Penangkapan Sindikat Pencuri Aki Truk di Tanjung Priok
Kasatreskrim Polres Pelabuhan Tanjung Priok, AKP AA Ngurah Made Pandu Prabawa, mengungkapkan bahwa kedua pelaku yang berinisial JA (36) dan A (19) telah beberapa kali melakukan pencurian aki truk trailer yang sedang melintas di jalan raya sekitar pelabuhan.
“Kami menangkap dua pelaku yang bekerja sama mencuri aki mobil truk yang sedang beroperasi di jalan raya, keduanya merupakan sindikat yang sudah berulangkali melakukan aksi berbahaya tersebut,” ujarnya di Jakarta, Senin.
Aksi pencurian aki ini bukan sekadar tindakan kriminal biasa, melainkan langkah yang dinilai sangat berbahaya. Aki adalah sumber daya listrik utama kendaraan truk yang berukuran besar, dan jika dicuri saat kendaraan masih melaju, maka truk tersebut berpotensi kehilangan daya listrik secara tiba-tiba.
Dampak Pencurian Aki pada Arus Logistik Pelabuhan
Pelabuhan Tanjung Priok merupakan pelabuhan terbesar di Indonesia dan menjadi pusat utama arus keluar masuk barang logistik. Gangguan pada kendaraan besar seperti truk trailer dapat memberikan efek domino terhadap kelancaran distribusi barang.
Menurut AKP Pandu, jika satu truk mengalami gangguan akibat pencurian aki, maka hal ini dapat menyebabkan:
- Kecelakaan lalu lintas yang berpotensi menimbulkan korban jiwa atau kerusakan barang.

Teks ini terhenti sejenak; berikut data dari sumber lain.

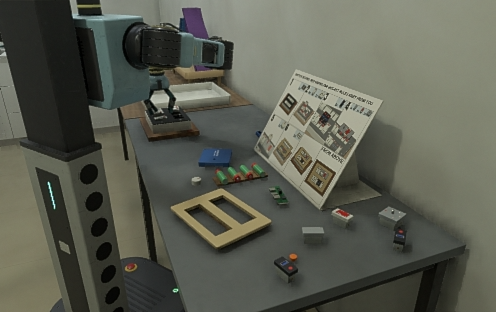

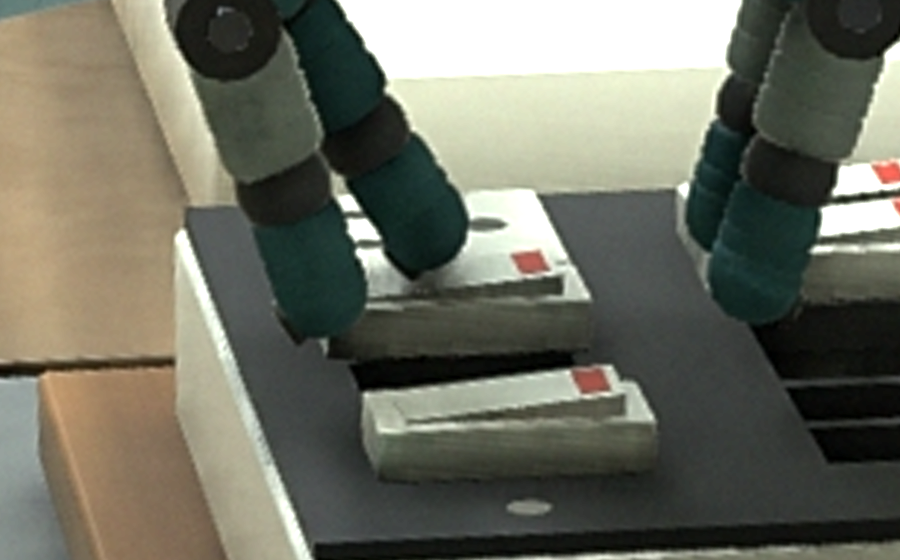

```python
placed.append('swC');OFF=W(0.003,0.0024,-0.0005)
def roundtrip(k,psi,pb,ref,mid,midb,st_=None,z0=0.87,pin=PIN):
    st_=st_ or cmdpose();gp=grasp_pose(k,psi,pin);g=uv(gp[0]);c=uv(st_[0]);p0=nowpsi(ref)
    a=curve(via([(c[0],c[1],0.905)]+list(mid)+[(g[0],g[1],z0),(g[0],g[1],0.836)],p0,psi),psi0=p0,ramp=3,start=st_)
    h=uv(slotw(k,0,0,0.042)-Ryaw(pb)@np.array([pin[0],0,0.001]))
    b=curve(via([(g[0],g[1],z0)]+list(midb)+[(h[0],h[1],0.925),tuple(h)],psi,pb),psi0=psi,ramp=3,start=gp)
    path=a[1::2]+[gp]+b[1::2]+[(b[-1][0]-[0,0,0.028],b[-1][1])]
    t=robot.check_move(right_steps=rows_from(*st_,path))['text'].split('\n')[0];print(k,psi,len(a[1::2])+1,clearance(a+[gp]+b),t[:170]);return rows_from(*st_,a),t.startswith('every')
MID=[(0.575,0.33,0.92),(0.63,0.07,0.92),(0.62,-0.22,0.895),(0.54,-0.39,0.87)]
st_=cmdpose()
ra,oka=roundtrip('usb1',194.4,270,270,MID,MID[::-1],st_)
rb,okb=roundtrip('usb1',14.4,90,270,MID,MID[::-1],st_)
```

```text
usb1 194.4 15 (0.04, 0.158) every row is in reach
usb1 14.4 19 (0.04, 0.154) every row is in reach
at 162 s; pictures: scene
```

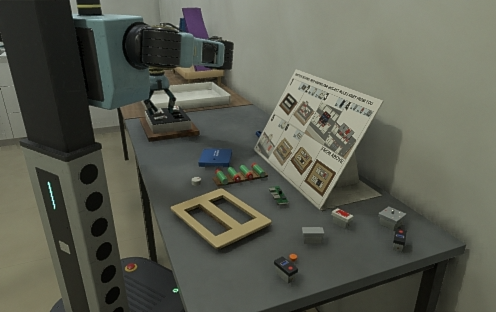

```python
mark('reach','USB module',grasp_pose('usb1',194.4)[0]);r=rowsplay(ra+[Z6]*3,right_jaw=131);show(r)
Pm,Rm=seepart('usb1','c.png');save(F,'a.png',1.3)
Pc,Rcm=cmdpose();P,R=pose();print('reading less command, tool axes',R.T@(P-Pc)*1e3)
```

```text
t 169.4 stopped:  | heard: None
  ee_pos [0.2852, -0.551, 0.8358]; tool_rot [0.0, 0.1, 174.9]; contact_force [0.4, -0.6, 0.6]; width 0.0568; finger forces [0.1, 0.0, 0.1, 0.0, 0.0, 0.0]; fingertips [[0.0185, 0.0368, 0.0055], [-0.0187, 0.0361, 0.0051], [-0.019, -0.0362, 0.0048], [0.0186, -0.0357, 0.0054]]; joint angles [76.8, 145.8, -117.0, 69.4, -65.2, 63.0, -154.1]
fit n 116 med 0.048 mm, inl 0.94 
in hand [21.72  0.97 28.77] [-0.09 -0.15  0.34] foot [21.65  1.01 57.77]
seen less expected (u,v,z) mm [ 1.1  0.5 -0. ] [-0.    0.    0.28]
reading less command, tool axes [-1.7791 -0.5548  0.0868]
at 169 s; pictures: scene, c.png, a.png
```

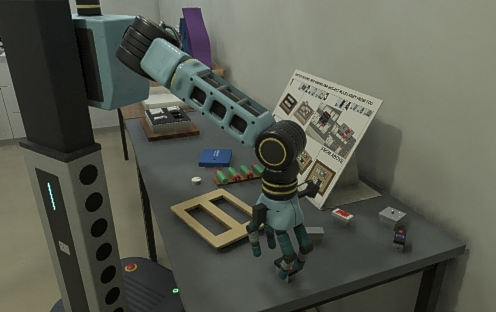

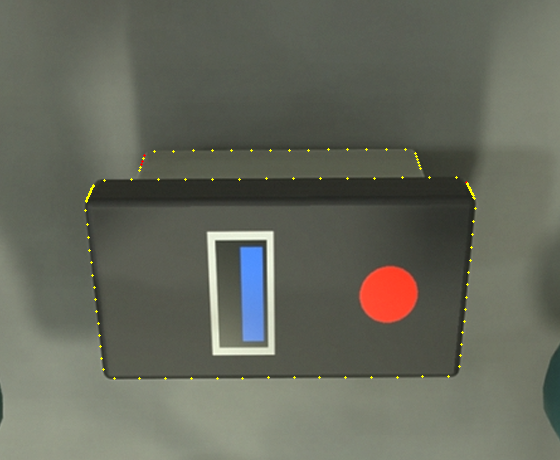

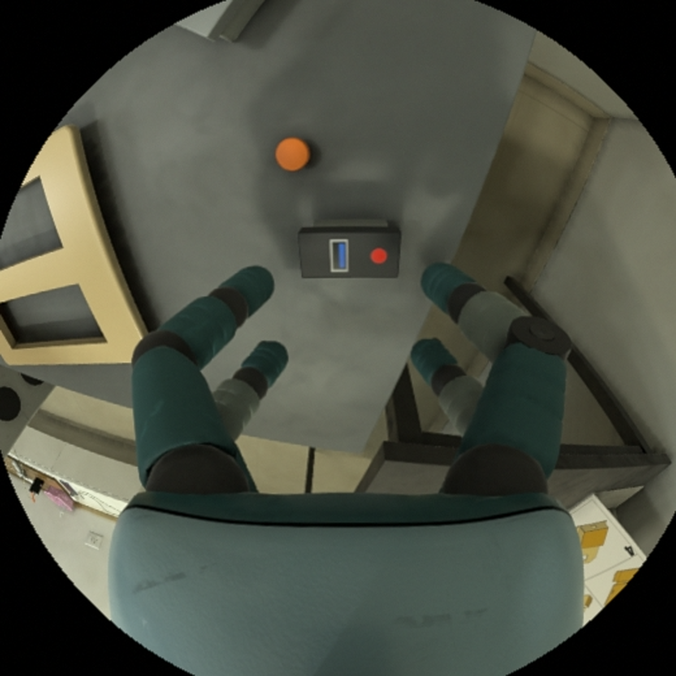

- Kemacetan di akses utama logistik pelabuhan.
- Terganggunya jadwal pengiriman barang yang bisa berdampak pada perekonomian.
"Jika satu mobil berukuran besar terganggu, maka akan berdampak pada arus logistik di Pelabuhan Tanjung Priok," tambahnya.
Riwayat Kejahatan Pelaku dan Proses Penangkapan
Kedua pelaku diketahui telah melakukan pencurian aki sebanyak empat kali sejak awal tahun 2026. Mereka menjual hasil curian untuk memenuhi kebutuhan hidup sehari-hari.
Penangkapan berawal dari patroli rutin yang dilakukan oleh polisi di sekitar kawasan Pelabuhan Tanjung Priok. Setelah didapatkan informasi dan dilakukan penyelidikan, petugas berhasil menemukan dan menangkap kedua pelaku tersebut.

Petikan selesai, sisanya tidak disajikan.